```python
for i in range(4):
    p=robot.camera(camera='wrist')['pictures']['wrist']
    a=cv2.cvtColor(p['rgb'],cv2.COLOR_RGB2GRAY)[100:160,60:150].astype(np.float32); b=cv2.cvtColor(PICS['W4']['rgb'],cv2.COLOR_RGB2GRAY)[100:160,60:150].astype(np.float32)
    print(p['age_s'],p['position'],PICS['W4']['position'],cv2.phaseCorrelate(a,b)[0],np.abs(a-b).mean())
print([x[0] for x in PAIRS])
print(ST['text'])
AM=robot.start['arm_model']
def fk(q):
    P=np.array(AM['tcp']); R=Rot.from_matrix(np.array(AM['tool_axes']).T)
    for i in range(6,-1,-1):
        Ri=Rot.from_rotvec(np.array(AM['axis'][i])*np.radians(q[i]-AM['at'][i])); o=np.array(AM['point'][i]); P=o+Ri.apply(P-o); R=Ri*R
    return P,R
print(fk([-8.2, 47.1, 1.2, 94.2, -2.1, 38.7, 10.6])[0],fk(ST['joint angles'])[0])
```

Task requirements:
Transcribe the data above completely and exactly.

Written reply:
```python
for i in range(4):
    p=robot.camera(camera='wrist')['pictures']['wrist']
    a=cv2.cvtColor(p['rgb'],cv2.COLOR_RGB2GRAY)[100:160,60:150].astype(np.float32); b=cv2.cvtColor(PICS['W4']['rgb'],cv2.COLOR_RGB2GRAY)[100:160,60:150].astype(np.float32)
    print(p['age_s'],p['position'],PICS['W4']['position'],cv2.phaseCorrelate(a,b)[0],np.abs(a-b).mean())
print([x[0] for x in PAIRS])
print(ST['text'])
AM=robot.start['arm_model']
def fk(q):
    P=np.array(AM['tcp']); R=Rot.from_matrix(np.array(AM['tool_axes']).T)
    for i in range(6,-1,-1):
        Ri=Rot.from_rotvec(np.array(AM['axis'][i])*np.radians(q[i]-AM['at'][i])); o=np.array(AM['point'][i]); P=o+Ri.apply(P-o); R=Ri*R
    return P,R
print(fk([-8.2, 47.1, 1.2, 94.2, -2.1, 38.7, 10.6])[0],fk(ST['joint angles'])[0])
```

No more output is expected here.